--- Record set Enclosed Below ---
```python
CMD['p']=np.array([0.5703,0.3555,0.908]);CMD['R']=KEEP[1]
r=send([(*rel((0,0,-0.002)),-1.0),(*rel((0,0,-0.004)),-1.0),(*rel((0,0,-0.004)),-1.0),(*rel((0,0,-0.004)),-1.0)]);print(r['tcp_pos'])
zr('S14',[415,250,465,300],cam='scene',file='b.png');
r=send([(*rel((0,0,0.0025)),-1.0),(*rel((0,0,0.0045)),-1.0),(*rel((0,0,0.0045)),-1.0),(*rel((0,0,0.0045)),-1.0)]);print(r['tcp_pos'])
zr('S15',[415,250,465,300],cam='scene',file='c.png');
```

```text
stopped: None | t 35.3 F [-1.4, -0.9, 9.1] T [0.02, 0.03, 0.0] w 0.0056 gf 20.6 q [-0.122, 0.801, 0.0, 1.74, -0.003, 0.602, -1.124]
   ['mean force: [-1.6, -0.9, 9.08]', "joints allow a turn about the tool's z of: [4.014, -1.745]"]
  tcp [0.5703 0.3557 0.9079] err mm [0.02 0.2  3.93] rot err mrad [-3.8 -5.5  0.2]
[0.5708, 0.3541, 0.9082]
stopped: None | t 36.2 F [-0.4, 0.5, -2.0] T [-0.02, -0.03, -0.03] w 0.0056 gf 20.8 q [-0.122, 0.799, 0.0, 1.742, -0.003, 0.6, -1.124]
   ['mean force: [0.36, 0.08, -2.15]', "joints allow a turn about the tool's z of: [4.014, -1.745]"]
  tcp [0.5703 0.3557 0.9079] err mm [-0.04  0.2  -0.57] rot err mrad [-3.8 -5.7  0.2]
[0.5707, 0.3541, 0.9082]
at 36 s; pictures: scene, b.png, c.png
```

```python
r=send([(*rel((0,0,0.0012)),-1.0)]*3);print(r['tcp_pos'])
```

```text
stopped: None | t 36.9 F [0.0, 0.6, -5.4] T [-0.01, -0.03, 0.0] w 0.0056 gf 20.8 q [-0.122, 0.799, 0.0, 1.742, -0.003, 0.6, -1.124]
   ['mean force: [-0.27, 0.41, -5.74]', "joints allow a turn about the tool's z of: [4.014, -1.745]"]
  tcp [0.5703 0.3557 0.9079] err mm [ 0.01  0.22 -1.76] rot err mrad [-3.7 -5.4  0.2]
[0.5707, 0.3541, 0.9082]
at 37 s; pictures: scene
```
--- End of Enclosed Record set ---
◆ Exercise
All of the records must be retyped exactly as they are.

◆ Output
```python
CMD['p']=np.array([0.5703,0.3555,0.908]);CMD['R']=KEEP[1]
r=send([(*rel((0,0,-0.002)),-1.0),(*rel((0,0,-0.004)),-1.0),(*rel((0,0,-0.004)),-1.0),(*rel((0,0,-0.004)),-1.0)]);print(r['tcp_pos'])
zr('S14',[415,250,465,300],cam='scene',file='b.png');
r=send([(*rel((0,0,0.0025)),-1.0),(*rel((0,0,0.0045)),-1.0),(*rel((0,0,0.0045)),-1.0),(*rel((0,0,0.0045)),-1.0)]);print(r['tcp_pos'])
zr('S15',[415,250,465,300],cam='scene',file='c.png');
```

```text
stopped: None | t 35.3 F [-1.4, -0.9, 9.1] T [0.02, 0.03, 0.0] w 0.0056 gf 20.6 q [-0.122, 0.801, 0.0, 1.74, -0.003, 0.602, -1.124]
   ['mean force: [-1.6, -0.9, 9.08]', "joints allow a turn about the tool's z of: [4.014, -1.745]"]
  tcp [0.5703 0.3557 0.9079] err mm [0.02 0.2  3.93] rot err mrad [-3.8 -5.5  0.2]
[0.5708, 0.3541, 0.9082]
stopped: None | t 36.2 F [-0.4, 0.5, -2.0] T [-0.02, -0.03, -0.03] w 0.0056 gf 20.8 q [-0.122, 0.799, 0.0, 1.742, -0.003, 0.6, -1.124]
   ['mean force: [0.36, 0.08, -2.15]', "joints allow a turn about the tool's z of: [4.014, -1.745]"]
  tcp [0.5703 0.3557 0.9079] err mm [-0.04  0.2  -0.57] rot err mrad [-3.8 -5.7  0.2]
[0.5707, 0.3541, 0.9082]
at 36 s; pictures: scene, b.png, c.png
```

```python
r=send([(*rel((0,0,0.0012)),-1.0)]*3);print(r['tcp_pos'])
```

```text
stopped: None | t 36.9 F [0.0, 0.6, -5.4] T [-0.01, -0.03, 0.0] w 0.0056 gf 20.8 q [-0.122, 0.799, 0.0, 1.742, -0.003, 0.6, -1.124]
   ['mean force: [-0.27, 0.41, -5.74]', "joints allow a turn about the tool's z of: [4.014, -1.745]"]
  tcp [0.5703 0.3557 0.9079] err mm [ 0.01  0.22 -1.76] rot err mrad [-3.7 -5.4  0.2]
[0.5707, 0.3541, 0.9082]
at 37 s; pictures: scene
```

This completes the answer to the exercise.